Женя покрепче схватил нож, готовясь, а молоток был у него в заднем кармане джинсов. Но ничего сделать не успел – в глаза громко пыхнуло, его отбросило, он упал. Боль от ударов чувствовал тупо. Мелькнула странная мысль: вот сейчас тебя убьют, но так тебе и надо.
Его не убили. Он был найден вечером на улице в бессознательном состоянии, избитый, без денег, без телефона, но с документами – с паспортом, вложенной туда карточкой страховки и с банковской картой, спрятанной за обложку. Отвезли в больницу, утром он очухался, первым делом попросил телефон и позвонил жене. Описал случившееся – окольно, в самых общих чертах. Неважно, что и как, главное – я в больнице. Она примчалась в тот же день, вечером, приехала на проходящем через их город поезде.
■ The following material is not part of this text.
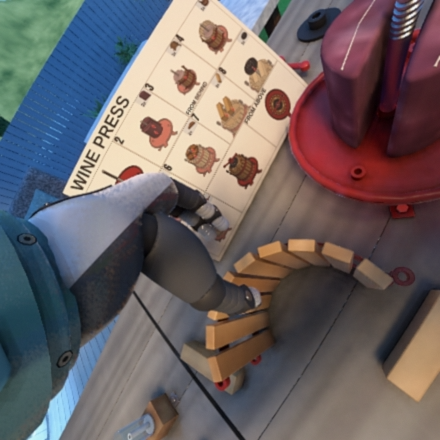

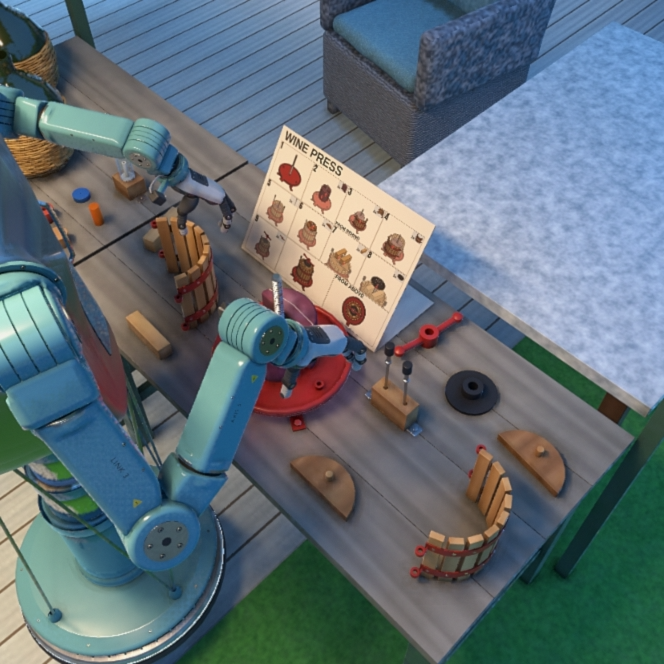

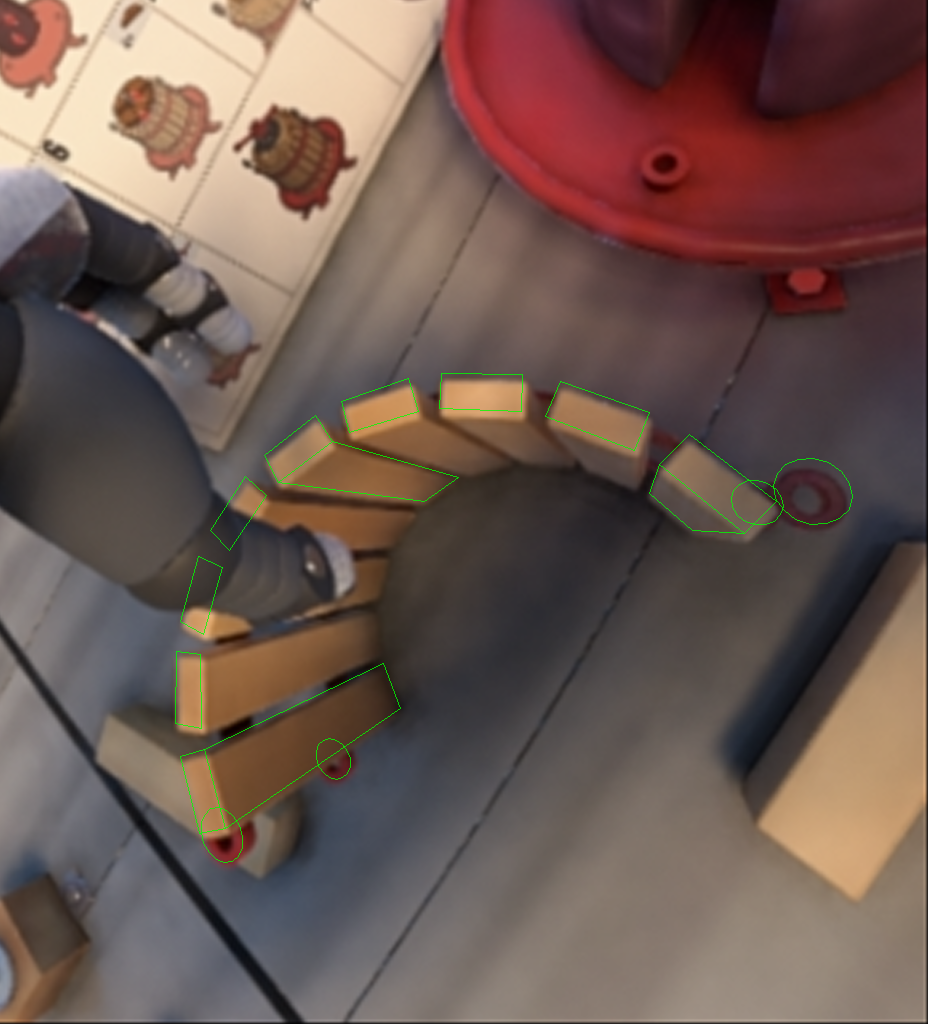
Женя приготовил целую историю, как на него напали, ограбили и избили. Но вместо этого взял да и рассказал ей все как было. До подробностей.
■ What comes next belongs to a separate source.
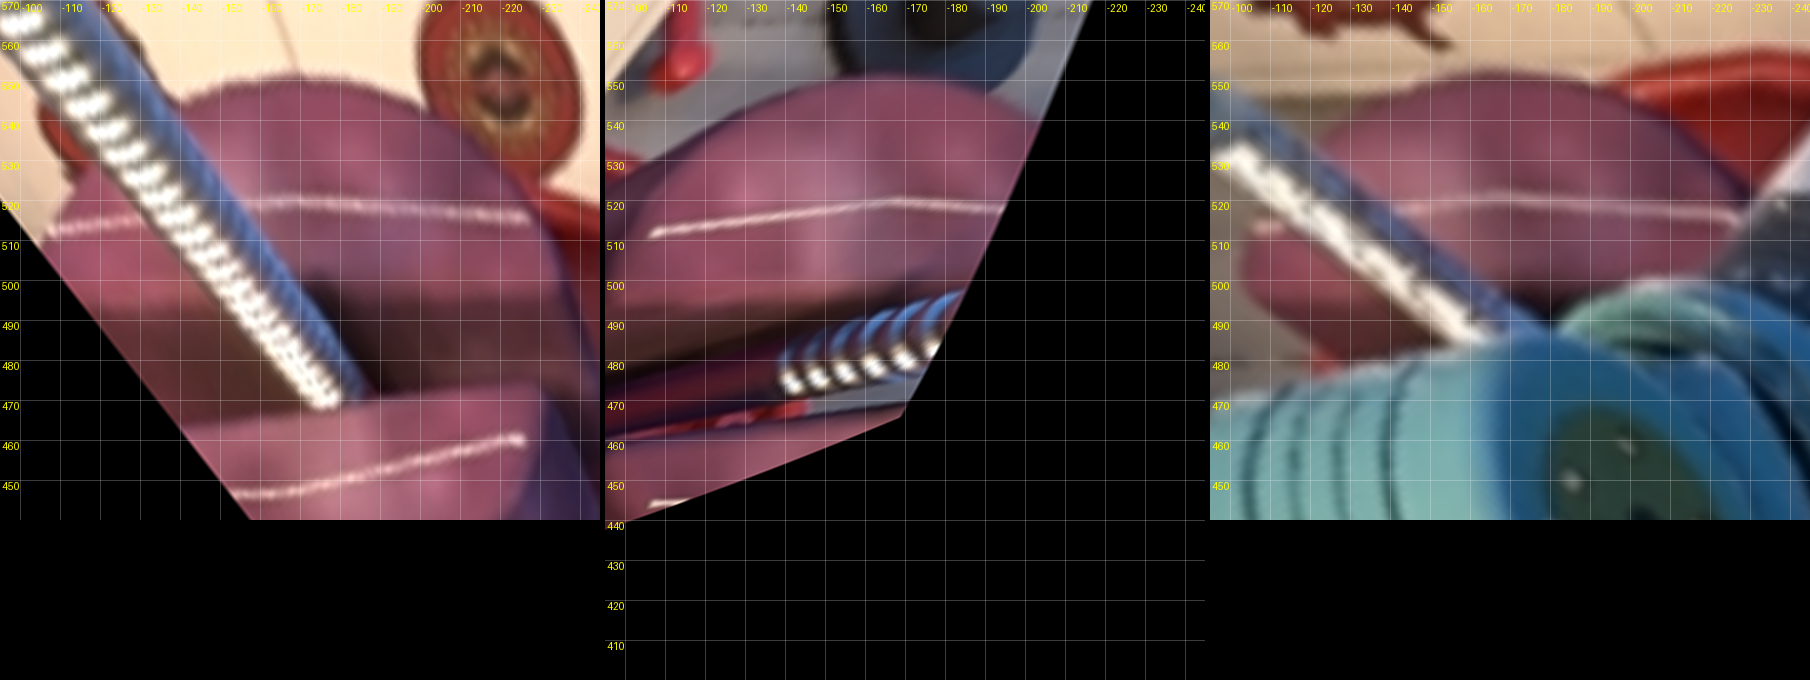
Она долго плакала – тихо, опустив голову, стесняясь заходящих врачей и второго больного, лежавшего в палате, а потом спросила:
– Без этого никак не мог?
– Без чего?
– Чтобы рассказывать мне мерзость эту?
– Не мог. Хочу, чтобы ты знала, какой я есть.
– А ты сам-то знаешь?
Женя подивился ее мудрому вопросу и согласился:
– Не знаю. Пока знаю только одно – приедем, и я выброшу твою люстру.
– Ой, да мне-то что, – махнула рукой жена и вдруг улыбнулась и поправила ему одеяло, которое, естественно, поправлять было не надо.
Нет
Она и натурщица его, и любовница, и хозяйка…
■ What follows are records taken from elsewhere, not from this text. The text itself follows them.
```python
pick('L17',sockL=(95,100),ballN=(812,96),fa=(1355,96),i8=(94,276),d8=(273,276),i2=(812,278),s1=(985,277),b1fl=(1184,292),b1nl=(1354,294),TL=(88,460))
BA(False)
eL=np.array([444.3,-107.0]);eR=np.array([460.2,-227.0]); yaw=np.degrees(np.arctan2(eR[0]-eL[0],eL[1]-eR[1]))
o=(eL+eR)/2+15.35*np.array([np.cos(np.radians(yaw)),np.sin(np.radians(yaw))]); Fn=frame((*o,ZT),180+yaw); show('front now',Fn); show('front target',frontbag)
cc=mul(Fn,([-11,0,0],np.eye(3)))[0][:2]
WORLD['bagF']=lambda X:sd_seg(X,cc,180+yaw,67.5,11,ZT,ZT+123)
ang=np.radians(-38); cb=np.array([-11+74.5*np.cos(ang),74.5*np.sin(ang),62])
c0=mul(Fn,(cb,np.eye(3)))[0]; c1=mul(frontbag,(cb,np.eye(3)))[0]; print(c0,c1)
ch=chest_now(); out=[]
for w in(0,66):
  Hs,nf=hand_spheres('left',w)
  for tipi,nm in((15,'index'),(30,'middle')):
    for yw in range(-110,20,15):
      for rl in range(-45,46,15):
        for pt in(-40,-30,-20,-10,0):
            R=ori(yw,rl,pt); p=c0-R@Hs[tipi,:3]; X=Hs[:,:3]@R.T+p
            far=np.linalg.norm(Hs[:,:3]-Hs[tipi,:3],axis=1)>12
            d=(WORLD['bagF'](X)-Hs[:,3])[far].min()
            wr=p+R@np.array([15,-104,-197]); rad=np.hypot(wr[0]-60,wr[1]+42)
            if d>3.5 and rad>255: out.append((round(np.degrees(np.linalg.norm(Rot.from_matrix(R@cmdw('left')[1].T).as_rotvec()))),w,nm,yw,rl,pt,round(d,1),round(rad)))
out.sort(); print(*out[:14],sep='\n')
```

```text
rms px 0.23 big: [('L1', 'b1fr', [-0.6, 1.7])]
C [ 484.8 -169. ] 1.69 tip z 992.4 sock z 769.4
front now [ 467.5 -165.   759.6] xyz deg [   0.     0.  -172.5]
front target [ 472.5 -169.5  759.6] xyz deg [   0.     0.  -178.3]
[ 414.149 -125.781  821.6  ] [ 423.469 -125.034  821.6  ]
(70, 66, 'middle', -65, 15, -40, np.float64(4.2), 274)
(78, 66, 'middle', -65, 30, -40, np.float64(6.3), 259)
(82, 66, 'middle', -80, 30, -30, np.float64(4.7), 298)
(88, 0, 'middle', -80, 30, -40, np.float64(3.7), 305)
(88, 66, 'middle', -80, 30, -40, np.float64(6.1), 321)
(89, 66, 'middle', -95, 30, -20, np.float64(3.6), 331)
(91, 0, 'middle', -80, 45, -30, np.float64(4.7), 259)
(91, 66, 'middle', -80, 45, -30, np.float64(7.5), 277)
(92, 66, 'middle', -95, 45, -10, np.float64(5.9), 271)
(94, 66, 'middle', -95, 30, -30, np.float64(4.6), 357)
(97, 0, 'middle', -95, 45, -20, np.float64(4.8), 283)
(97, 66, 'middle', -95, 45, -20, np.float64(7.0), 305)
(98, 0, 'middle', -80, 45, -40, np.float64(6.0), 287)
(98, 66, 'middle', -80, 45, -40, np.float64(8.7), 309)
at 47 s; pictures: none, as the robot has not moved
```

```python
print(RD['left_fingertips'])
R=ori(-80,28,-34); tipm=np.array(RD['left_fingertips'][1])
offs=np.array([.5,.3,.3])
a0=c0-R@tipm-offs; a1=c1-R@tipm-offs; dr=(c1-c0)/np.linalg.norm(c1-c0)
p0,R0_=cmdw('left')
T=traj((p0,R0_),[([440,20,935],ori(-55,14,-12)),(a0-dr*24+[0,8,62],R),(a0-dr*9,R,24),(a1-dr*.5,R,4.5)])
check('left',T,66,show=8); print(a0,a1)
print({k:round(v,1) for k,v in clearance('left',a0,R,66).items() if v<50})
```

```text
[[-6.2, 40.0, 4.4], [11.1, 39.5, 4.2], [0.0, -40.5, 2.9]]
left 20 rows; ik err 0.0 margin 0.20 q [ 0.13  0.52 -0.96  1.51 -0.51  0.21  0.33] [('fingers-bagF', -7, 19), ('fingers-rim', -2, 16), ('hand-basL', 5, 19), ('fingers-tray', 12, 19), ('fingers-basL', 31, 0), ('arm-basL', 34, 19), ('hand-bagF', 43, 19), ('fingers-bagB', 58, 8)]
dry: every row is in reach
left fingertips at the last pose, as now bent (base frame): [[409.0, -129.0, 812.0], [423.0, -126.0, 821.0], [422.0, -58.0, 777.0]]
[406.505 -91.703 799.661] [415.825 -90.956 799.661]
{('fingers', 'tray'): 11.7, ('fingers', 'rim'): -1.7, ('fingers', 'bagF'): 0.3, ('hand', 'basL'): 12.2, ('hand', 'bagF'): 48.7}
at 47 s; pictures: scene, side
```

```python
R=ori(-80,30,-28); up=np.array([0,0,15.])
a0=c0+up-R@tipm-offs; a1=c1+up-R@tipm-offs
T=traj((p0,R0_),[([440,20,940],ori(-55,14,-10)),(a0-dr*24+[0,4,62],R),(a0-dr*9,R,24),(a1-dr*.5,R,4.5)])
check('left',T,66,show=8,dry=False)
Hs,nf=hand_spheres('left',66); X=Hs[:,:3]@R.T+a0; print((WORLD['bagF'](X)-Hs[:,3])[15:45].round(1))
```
Что могу сказать точно – без меня он не стал бы тем, кем стал.
А был всего лишь музыкантом, одним из сотни, а то и тысячи в нашем немаленьком городе. Играл и в оркестре при филармонии, и в оперном театре, бегал по разным концертам, преподавал в музыкальной школе. А как иначе? Жена и двое маленьких детей. Мы жили по соседству, в домах очень старой постройки, возможно, еще дореволюционных, на тихой улице. Кругом колдобины и развалюхи, зато центр. Я заходила к его жене, Нине. Предлагала косметику, я тогда занималась ее распространением. Начало девяностых, каждый жил, чем мог. Нина покупала редко, на счету был каждый рубль. Болтали о своем, о женском. Я разводилась со своим первым, посвящала Нину в свои дела. Причина была в нем – нашел другую. Я не очень переживала, поженились мы из-за моей беременности, без особой любви, прямо скажем.
Ее муж Роберт, Робик, иногда оказывался дома. К нашим разговорам не присоединялся. Он был дважды творческий человек: отыграв очередной концерт на своей скрипочке, приходил домой и малевал картины. Все серьезно, станок у него был, на холсте писал, маслом. И книг было много по рисунку, по живописи, по искусству вообще. Он к любому делу подходил обстоятельно.
Мне Робик, конечно, нравился. Красивый мужчина, чего уж тут. Высокий, волосы черные, волнистые, бородка и усы, глаза карие, умные. Такой интеллигент из далекого прошлого. Я его даже немного стеснялась. Нина призналась, что тоже его до сих пор иногда стесняется. Я поразилась.
– Как это? Вы пять лет вместе живете, у вас сын и дочь! И ты стесняешься? А как же вы, извини, спите тогда?
Она, раз уж пошло на откровенность, призналась, что с этим у них не все гладко. Ему требуется гораздо больше, чем ей, она уступает, но, в силу честности характера, страсть имитировать не пытается. Молча принимает его ласки, Робика это раздражает.
Я сказала, что, увы, несходство темпераментов не редкость, у меня с мужем так же, но наоборот. Однажды он сказал, что больше всего ему нравится уткнуться мне в шею и сладко заснуть. Ну да, он-то сладко спит, а я?
Вот так вот посплетничали, посмеялись, не придавая значения. У людей это часто – к главному относятся как к мелочи, а на мелочи всю жизнь кладут. Нина, например, занималась детским хором и счастлива была, если он завоевывал третье место на региональном конкурсе. Она всю себя отдавала этому хору, вместо того чтобы наладить личную жизнь. Не успевала даже обед нормальный приготовить.